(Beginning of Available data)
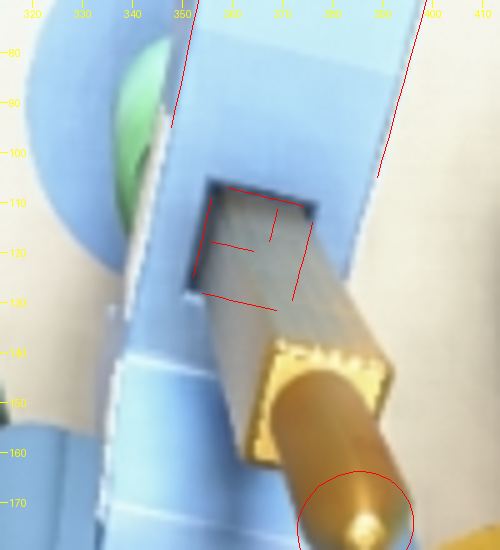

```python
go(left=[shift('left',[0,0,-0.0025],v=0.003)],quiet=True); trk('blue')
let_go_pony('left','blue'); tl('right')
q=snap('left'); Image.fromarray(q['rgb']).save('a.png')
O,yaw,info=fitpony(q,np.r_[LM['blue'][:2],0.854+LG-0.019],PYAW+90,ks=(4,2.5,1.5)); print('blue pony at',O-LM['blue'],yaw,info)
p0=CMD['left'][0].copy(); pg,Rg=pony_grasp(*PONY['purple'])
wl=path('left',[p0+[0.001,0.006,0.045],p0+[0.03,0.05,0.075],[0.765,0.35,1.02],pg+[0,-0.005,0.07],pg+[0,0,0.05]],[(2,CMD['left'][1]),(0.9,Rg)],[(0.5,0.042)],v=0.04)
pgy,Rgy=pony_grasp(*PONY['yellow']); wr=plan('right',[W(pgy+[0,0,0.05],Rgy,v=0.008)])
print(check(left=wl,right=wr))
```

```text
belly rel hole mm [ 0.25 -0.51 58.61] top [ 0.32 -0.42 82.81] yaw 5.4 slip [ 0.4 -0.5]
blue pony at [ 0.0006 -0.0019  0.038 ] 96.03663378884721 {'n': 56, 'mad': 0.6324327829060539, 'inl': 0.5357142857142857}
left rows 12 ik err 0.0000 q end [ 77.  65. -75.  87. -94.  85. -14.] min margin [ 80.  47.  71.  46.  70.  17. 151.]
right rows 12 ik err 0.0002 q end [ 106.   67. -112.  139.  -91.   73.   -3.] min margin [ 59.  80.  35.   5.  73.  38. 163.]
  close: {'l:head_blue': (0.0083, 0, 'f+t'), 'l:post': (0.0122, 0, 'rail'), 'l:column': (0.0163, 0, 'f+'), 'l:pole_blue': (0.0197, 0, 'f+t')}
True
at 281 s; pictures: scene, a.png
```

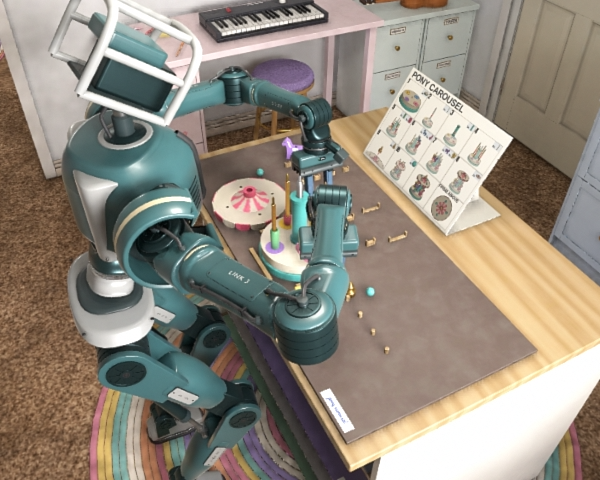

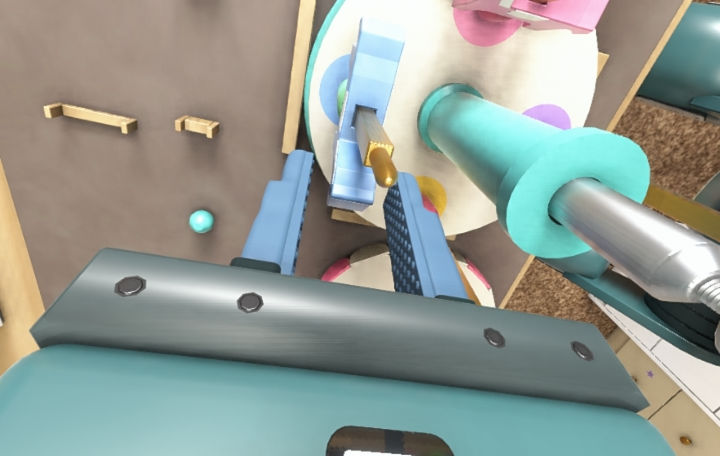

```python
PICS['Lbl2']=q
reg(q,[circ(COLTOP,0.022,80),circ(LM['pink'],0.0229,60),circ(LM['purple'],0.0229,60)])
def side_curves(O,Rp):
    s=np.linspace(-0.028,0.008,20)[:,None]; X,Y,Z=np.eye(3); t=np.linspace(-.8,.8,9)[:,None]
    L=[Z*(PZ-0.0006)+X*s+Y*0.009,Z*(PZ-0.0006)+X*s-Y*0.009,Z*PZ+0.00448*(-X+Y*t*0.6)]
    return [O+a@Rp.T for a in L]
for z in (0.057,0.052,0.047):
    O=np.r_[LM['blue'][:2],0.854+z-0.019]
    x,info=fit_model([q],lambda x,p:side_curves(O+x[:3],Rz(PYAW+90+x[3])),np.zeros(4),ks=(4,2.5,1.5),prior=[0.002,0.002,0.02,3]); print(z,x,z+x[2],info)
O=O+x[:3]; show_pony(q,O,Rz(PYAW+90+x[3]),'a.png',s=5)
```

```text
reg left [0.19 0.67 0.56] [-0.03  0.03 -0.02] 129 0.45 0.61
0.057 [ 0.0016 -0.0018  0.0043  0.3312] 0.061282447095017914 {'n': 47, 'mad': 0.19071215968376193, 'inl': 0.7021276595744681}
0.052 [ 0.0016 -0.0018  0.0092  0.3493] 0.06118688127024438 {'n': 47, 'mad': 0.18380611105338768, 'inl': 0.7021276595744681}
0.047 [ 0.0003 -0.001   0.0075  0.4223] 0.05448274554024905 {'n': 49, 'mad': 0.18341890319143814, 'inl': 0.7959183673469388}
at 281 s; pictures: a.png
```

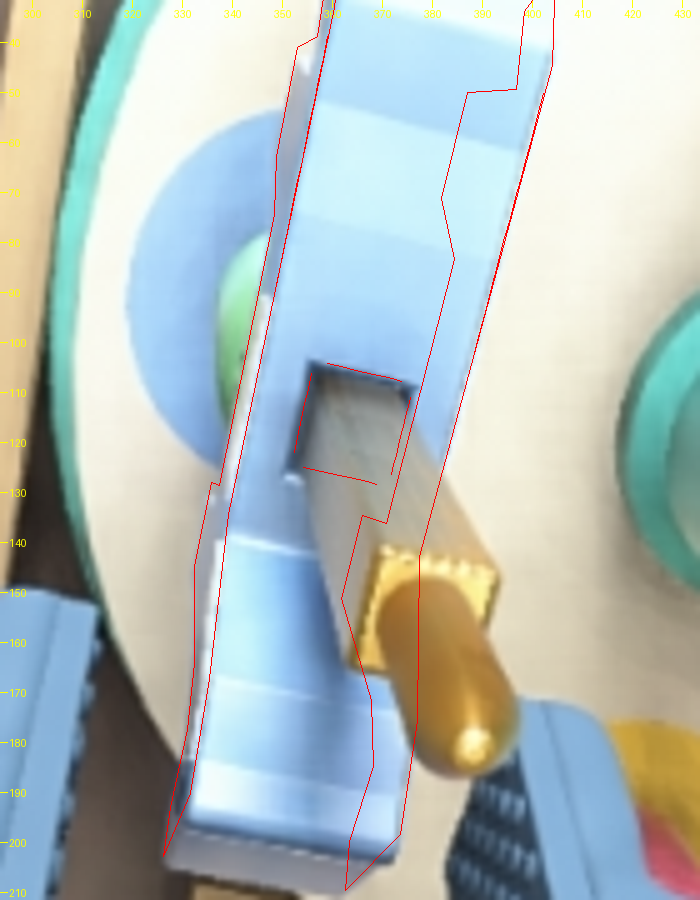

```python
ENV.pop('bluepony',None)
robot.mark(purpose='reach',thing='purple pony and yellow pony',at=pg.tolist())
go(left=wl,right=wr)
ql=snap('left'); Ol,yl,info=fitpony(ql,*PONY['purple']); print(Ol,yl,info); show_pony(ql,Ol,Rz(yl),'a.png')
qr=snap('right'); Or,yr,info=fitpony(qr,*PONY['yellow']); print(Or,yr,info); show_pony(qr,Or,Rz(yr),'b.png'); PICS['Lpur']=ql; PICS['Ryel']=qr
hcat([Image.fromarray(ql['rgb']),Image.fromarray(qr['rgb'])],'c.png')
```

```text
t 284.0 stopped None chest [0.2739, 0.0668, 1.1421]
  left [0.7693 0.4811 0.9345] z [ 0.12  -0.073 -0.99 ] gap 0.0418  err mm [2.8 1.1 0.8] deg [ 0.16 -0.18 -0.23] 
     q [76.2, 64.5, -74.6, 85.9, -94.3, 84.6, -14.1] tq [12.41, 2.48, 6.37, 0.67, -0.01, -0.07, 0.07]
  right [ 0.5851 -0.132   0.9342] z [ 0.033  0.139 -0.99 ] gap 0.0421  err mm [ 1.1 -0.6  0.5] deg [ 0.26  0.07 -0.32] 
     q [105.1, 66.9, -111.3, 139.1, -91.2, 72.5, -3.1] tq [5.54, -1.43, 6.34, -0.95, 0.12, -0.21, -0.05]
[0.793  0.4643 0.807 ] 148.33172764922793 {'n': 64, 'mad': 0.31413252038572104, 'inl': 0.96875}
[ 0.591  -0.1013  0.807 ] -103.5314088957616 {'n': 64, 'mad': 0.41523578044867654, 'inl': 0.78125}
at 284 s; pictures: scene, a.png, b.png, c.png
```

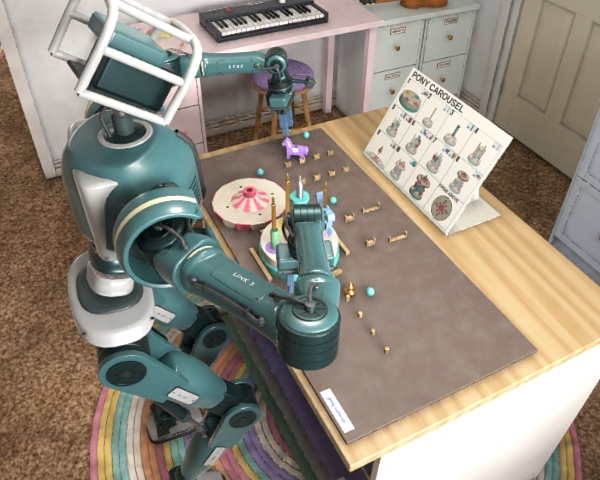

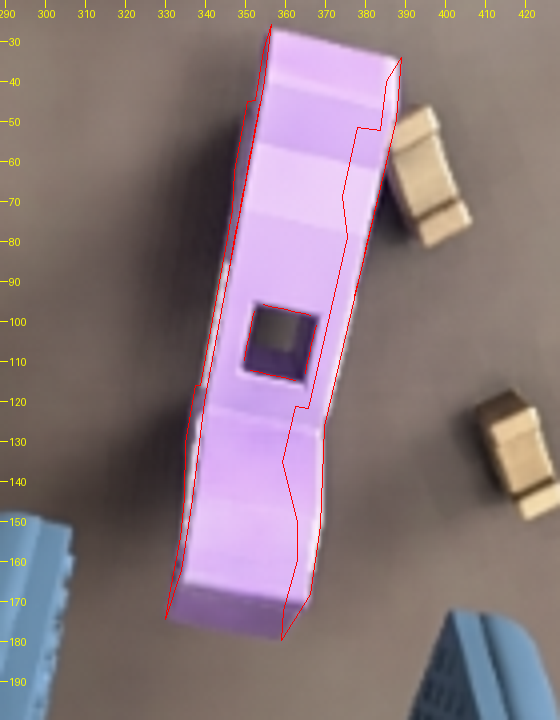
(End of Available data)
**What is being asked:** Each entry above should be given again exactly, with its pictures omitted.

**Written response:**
```python
go(left=[shift('left',[0,0,-0.0025],v=0.003)],quiet=True); trk('blue')
let_go_pony('left','blue'); tl('right')
q=snap('left'); Image.fromarray(q['rgb']).save('a.png')
O,yaw,info=fitpony(q,np.r_[LM['blue'][:2],0.854+LG-0.019],PYAW+90,ks=(4,2.5,1.5)); print('blue pony at',O-LM['blue'],yaw,info)
p0=CMD['left'][0].copy(); pg,Rg=pony_grasp(*PONY['purple'])
wl=path('left',[p0+[0.001,0.006,0.045],p0+[0.03,0.05,0.075],[0.765,0.35,1.02],pg+[0,-0.005,0.07],pg+[0,0,0.05]],[(2,CMD['left'][1]),(0.9,Rg)],[(0.5,0.042)],v=0.04)
pgy,Rgy=pony_grasp(*PONY['yellow']); wr=plan('right',[W(pgy+[0,0,0.05],Rgy,v=0.008)])
print(check(left=wl,right=wr))
```

```text
belly rel hole mm [ 0.25 -0.51 58.61] top [ 0.32 -0.42 82.81] yaw 5.4 slip [ 0.4 -0.5]
blue pony at [ 0.0006 -0.0019  0.038 ] 96.03663378884721 {'n': 56, 'mad': 0.6324327829060539, 'inl': 0.5357142857142857}
left rows 12 ik err 0.0000 q end [ 77.  65. -75.  87. -94.  85. -14.] min margin [ 80.  47.  71.  46.  70.  17. 151.]
right rows 12 ik err 0.0002 q end [ 106.   67. -112.  139.  -91.   73.   -3.] min margin [ 59.  80.  35.   5.  73.  38. 163.]
  close: {'l:head_blue': (0.0083, 0, 'f+t'), 'l:post': (0.0122, 0, 'rail'), 'l:column': (0.0163, 0, 'f+'), 'l:pole_blue': (0.0197, 0, 'f+t')}
True
at 281 s; pictures: scene, a.png
```



```python
PICS['Lbl2']=q
reg(q,[circ(COLTOP,0.022,80),circ(LM['pink'],0.0229,60),circ(LM['purple'],0.0229,60)])
def side_curves(O,Rp):
    s=np.linspace(-0.028,0.008,20)[:,None]; X,Y,Z=np.eye(3); t=np.linspace(-.8,.8,9)[:,None]
    L=[Z*(PZ-0.0006)+X*s+Y*0.009,Z*(PZ-0.0006)+X*s-Y*0.009,Z*PZ+0.00448*(-X+Y*t*0.6)]
    return [O+a@Rp.T for a in L]
for z in (0.057,0.052,0.047):
    O=np.r_[LM['blue'][:2],0.854+z-0.019]
    x,info=fit_model([q],lambda x,p:side_curves(O+x[:3],Rz(PYAW+90+x[3])),np.zeros(4),ks=(4,2.5,1.5),prior=[0.002,0.002,0.02,3]); print(z,x,z+x[2],info)
O=O+x[:3]; show_pony(q,O,Rz(PYAW+90+x[3]),'a.png',s=5)
```

```text
reg left [0.19 0.67 0.56] [-0.03  0.03 -0.02] 129 0.45 0.61
0.057 [ 0.0016 -0.0018  0.0043  0.3312] 0.061282447095017914 {'n': 47, 'mad': 0.19071215968376193, 'inl': 0.7021276595744681}
0.052 [ 0.0016 -0.0018  0.0092  0.3493] 0.06118688127024438 {'n': 47, 'mad': 0.18380611105338768, 'inl': 0.7021276595744681}
0.047 [ 0.0003 -0.001   0.0075  0.4223] 0.05448274554024905 {'n': 49, 'mad': 0.18341890319143814, 'inl': 0.7959183673469388}
at 281 s; pictures: a.png
```


```python
ENV.pop('bluepony',None)
robot.mark(purpose='reach',thing='purple pony and yellow pony',at=pg.tolist())
go(left=wl,right=wr)
ql=snap('left'); Ol,yl,info=fitpony(ql,*PONY['purple']); print(Ol,yl,info); show_pony(ql,Ol,Rz(yl),'a.png')
qr=snap('right'); Or,yr,info=fitpony(qr,*PONY['yellow']); print(Or,yr,info); show_pony(qr,Or,Rz(yr),'b.png'); PICS['Lpur']=ql; PICS['Ryel']=qr
hcat([Image.fromarray(ql['rgb']),Image.fromarray(qr['rgb'])],'c.png')
```

```text
t 284.0 stopped None chest [0.2739, 0.0668, 1.1421]
  left [0.7693 0.4811 0.9345] z [ 0.12  -0.073 -0.99 ] gap 0.0418  err mm [2.8 1.1 0.8] deg [ 0.16 -0.18 -0.23] 
     q [76.2, 64.5, -74.6, 85.9, -94.3, 84.6, -14.1] tq [12.41, 2.48, 6.37, 0.67, -0.01, -0.07, 0.07]
  right [ 0.5851 -0.132   0.9342] z [ 0.033  0.139 -0.99 ] gap 0.0421  err mm [ 1.1 -0.6  0.5] deg [ 0.26  0.07 -0.32] 
     q [105.1, 66.9, -111.3, 139.1, -91.2, 72.5, -3.1] tq [5.54, -1.43, 6.34, -0.95, 0.12, -0.21, -0.05]
[0.793  0.4643 0.807 ] 148.33172764922793 {'n': 64, 'mad': 0.31413252038572104, 'inl': 0.96875}
[ 0.591  -0.1013  0.807 ] -103.5314088957616 {'n': 64, 'mad': 0.41523578044867654, 'inl': 0.78125}
at 284 s; pictures: scene, a.png, b.png, c.png
```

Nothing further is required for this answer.